Revista Cine
Resulta curioso comprobar como el cine se ha ido desarrollando con el paso del tiempo.
En las pantallas actuales rara es la película que no contenga escenas de acción frenética provista de una planificación acelerada, en ocasiones casi sincopada, y las imágenes sangrientas suelen servir de refuerzo a las ideas que el director pretende transmitir, y no me refiero en absoluto al denominado "cine gore" del que nada puedo decir por desconocerlo por completo.
Hace cuarenta años uno podía ver una película que versara sobre negocios más bien macabros y escabrosos sin temor a que sus pupilas se dilataran o empequeñecieran súbitamente y sus tímpanos tampoco corrían peligro de explotar aunque, eso sí, su ánimo podía encogerse porque un director con lo que siempre se ha llamado "oficio" sabía llevarle de la mano y contarle una historia de la mejor forma, contando con la inteligencia de ambos, espectador y artista.
Uno de esos directores de oficio, también conocidos como "artesanos", fue un estadounidense sobre cuyas películas, mirando mi propio Índice, me doy cuenta que ya me he detenido en tres ocasiones, con lo que a buen seguro no será un extraño para los habituales y desde luego para ningún cinéfilo que se precie de serlo: me refiero a Richard Fleischer un verdadero trotón ganador del cine, capaz de rodar cualquier clase de película con distinción de género y época y salir como mínimo indemne del empeño y en más de una ocasión obteniendo el beneplácito de crítica y público.

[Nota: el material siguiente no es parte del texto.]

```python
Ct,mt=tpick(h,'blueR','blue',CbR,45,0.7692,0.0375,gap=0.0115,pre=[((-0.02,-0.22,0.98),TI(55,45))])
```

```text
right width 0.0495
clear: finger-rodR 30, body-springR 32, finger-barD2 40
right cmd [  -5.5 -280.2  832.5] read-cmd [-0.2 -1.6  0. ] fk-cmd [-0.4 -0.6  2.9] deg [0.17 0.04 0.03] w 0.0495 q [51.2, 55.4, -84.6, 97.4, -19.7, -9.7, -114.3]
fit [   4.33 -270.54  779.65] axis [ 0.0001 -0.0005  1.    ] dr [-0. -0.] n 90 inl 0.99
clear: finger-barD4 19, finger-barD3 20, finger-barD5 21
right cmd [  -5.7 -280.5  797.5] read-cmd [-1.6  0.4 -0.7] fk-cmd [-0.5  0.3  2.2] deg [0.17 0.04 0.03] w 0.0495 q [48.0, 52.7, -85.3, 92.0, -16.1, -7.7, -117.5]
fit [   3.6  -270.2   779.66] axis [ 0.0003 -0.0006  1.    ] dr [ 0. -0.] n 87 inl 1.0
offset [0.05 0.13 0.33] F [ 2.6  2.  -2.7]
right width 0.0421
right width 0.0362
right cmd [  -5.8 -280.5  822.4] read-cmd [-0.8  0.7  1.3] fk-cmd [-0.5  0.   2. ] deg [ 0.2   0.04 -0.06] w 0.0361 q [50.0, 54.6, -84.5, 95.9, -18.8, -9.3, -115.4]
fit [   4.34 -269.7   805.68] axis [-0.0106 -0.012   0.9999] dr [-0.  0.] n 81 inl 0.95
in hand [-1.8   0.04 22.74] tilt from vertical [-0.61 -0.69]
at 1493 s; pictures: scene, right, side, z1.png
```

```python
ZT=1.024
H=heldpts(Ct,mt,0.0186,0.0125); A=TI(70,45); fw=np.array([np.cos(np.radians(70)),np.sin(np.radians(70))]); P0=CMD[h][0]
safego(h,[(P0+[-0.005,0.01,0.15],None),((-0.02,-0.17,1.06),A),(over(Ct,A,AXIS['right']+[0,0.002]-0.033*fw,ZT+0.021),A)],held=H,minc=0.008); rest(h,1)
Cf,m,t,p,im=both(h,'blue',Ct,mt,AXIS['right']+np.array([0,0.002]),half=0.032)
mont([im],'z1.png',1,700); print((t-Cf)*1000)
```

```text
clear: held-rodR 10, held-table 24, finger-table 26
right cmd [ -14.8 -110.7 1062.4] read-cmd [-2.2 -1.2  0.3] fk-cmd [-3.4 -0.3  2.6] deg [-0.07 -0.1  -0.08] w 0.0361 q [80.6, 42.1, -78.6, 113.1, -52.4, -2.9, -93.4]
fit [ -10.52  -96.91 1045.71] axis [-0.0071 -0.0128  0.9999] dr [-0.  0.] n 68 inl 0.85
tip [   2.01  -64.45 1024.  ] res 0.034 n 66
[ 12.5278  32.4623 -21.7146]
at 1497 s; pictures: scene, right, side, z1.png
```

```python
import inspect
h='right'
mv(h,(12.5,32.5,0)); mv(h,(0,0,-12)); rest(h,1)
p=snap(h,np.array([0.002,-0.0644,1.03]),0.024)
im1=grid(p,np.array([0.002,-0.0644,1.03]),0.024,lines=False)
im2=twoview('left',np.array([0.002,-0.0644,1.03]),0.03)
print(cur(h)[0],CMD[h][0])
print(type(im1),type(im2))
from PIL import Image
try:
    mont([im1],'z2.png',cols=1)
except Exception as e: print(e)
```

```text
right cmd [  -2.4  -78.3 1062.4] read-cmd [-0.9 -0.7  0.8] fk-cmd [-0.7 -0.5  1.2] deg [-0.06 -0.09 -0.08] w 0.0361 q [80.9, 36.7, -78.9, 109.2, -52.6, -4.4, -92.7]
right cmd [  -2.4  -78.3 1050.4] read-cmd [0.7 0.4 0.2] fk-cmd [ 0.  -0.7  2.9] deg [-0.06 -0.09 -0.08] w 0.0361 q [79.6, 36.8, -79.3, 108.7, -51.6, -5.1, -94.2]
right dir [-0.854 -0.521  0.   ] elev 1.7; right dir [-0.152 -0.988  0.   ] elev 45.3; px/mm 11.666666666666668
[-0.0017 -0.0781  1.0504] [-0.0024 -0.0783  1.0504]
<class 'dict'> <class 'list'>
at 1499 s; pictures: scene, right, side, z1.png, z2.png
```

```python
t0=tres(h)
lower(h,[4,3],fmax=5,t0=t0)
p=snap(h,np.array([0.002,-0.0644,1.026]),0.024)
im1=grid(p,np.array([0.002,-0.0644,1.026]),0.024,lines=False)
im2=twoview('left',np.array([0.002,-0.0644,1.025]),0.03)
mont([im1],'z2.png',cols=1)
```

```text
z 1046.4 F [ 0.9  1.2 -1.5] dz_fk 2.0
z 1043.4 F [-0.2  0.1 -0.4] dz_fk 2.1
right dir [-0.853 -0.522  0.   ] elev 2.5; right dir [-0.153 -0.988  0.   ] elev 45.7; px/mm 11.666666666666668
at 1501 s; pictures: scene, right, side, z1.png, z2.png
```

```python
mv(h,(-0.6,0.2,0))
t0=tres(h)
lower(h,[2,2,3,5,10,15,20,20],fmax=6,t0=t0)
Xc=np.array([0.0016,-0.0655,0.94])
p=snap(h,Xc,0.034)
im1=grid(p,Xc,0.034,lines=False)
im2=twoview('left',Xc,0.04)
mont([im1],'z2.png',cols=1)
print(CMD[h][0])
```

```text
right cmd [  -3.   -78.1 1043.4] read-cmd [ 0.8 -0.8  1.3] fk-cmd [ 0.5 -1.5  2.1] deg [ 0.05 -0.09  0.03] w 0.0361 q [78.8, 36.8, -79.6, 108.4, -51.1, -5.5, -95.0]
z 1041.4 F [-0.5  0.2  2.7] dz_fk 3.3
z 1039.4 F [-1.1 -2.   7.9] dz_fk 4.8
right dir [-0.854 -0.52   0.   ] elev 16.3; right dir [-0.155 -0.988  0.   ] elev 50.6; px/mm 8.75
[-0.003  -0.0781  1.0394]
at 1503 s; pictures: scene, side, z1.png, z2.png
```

Fleischer tenía ya sobre sus espaldas una serie de películas muy buenas cuando a primeros de los setenta del siglo pasado se le presentó la ocasión de rodar una película basada en unos hechos verídicos: una muy truculenta historia ocurrida en la Gran Bretaña, en concreto en el Londres que vivió los avatares de la segunda gran guerra y especialmente su posguerra, centrándose la trama en la figura de un hombrecillo que asombró a sus coetáneos.
El escritor y guionista Ludovic Kennedy escribió una novela y el experto Clive Exton la adaptó para la pantalla grande, y Fleischer, convocado expresamente por la productora, dirigió la que se titularía 10, Rillington Place (1971) traducido su título al castellano como El Estrangulador de Rillington Place, (evidentemente para apoyarse en la anterior película de Fleischer) de cuyo estreno en España no tengo recuerdo ahora mismo y no hallo el dato fiable, porque la vi en televisión hace tiempo, pero no en el cine, y ya me extraña.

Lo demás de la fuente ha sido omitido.